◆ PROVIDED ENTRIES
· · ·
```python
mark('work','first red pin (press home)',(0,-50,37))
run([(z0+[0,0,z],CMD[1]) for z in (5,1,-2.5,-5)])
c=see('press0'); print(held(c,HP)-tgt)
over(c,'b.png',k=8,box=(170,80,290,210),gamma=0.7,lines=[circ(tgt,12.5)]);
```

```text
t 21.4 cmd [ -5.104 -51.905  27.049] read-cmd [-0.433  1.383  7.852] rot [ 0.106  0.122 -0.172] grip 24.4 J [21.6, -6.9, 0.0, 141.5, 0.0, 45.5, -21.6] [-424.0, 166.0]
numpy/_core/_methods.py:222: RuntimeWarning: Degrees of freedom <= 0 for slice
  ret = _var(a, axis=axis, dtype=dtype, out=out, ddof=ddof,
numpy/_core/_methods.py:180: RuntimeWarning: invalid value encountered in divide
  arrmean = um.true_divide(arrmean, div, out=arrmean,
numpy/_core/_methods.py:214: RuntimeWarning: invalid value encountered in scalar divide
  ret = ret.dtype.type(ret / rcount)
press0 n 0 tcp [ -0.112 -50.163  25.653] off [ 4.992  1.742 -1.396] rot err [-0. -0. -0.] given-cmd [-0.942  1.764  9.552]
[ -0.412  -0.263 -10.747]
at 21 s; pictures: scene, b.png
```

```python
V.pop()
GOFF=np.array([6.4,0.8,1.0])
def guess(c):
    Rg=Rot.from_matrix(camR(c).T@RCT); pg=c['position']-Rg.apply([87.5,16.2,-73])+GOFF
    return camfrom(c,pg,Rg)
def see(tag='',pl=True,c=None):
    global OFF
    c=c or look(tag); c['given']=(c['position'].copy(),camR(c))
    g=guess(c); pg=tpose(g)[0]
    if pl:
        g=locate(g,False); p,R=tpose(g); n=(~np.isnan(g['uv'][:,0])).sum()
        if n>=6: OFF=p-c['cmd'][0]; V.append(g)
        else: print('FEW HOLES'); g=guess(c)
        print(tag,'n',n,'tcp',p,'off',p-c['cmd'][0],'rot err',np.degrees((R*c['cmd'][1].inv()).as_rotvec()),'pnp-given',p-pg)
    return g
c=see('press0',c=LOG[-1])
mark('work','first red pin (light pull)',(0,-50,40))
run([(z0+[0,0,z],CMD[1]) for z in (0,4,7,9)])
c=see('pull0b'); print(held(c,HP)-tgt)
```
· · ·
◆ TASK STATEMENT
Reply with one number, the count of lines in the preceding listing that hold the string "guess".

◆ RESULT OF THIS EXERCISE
3